専門家ブログ(不妊カウンセラー・心理士・医師)
医学的根拠に基づいた情報と、専門家目線での解説が得られる。感情的な共感より「正確な知識」を求める場合に有用。
クリニック公式ブログ・コラム
特定クリニックの治療方針・最新情報が得られる。「このクリニックを選んでよかったのか」という参考にもなる。
「心に合う」ブログの選び方の基準
すべてのブログが自分の状態に合うわけではありません。以下の観点で選んでみてください。
- 読んだ後の気分を確認する:読後に「少し楽になった」「共感できた」なら合っている。

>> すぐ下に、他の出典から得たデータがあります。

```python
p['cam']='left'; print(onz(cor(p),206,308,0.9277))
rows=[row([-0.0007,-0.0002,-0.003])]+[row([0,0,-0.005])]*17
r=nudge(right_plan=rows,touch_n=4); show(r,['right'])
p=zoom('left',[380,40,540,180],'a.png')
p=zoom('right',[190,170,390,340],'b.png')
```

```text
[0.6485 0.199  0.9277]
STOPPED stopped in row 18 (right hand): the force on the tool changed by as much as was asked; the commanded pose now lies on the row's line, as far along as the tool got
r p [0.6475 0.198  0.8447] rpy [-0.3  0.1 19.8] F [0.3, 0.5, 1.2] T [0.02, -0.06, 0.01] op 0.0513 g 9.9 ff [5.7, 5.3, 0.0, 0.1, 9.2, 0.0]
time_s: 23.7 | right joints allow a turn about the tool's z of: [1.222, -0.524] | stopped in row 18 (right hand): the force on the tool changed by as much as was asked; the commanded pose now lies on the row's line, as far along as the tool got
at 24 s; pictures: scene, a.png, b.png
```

逆に「焦った」「落ち込んだ」なら距離を置く
- ブロガーの治療状況・年齢が近いか:自分と状況が全く違う方のブログは、比較による焦りを生みやすい
- 「妊娠報告」が多すぎないか:成功体験のみを追い続けることは「自分はなぜ成功しないのか」という自責を招くことがある
ブログとの健全な距離の置き方
ブログ依存のリスクとして、「毎日複数ブログを巡回しないと落ち着かない」「他人の治療経過と自分を常に比較している」という状態があります。
- 閲覧を1日1回・30分以内にルール化する
- 感情が不安定な時期(移植後の待機期間・陰性判定直後)は閲覧を控える
- 「読んでも読まなくても自分の治療経過は変わらない」という事実を意識する
よくある質問
Q:妊娠成功ブログばかり読んでしまい、焦ります。
成功体験のみのブログは「生存者バイアス」が強くかかっています。現在治療中のブログや、治療を終了した方の「今」を描いたブログの方が感情的に安定して読めることがあります。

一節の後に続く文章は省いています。